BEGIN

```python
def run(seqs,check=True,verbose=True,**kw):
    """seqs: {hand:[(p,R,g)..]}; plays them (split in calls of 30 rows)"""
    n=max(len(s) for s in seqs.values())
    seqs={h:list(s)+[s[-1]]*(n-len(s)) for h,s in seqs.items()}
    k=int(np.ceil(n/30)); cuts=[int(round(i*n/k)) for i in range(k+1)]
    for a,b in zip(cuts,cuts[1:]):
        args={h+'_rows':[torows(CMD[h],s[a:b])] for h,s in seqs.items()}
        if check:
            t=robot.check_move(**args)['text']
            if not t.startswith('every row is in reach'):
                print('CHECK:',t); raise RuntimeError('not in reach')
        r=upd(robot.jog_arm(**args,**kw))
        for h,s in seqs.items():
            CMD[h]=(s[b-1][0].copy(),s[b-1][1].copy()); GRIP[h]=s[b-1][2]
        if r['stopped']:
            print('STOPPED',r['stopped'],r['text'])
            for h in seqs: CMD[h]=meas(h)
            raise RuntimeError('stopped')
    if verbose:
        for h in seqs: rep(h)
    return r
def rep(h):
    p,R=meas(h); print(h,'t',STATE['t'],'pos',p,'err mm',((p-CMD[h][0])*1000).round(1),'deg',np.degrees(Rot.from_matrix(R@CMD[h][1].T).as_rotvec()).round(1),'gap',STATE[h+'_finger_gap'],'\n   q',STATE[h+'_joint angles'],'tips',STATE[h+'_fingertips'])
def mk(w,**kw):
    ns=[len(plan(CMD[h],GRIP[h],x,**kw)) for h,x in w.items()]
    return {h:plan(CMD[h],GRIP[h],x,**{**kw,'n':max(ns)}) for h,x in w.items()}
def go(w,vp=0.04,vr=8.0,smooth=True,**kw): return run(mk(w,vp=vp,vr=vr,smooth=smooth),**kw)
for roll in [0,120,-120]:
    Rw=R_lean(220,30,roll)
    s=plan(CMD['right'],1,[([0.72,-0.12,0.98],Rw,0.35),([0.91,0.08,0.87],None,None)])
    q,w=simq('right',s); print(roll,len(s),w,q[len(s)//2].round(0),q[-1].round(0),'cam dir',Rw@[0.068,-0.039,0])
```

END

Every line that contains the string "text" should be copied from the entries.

            t=robot.check_move(**args)['text']
            print('STOPPED',r['stopped'],r['text'])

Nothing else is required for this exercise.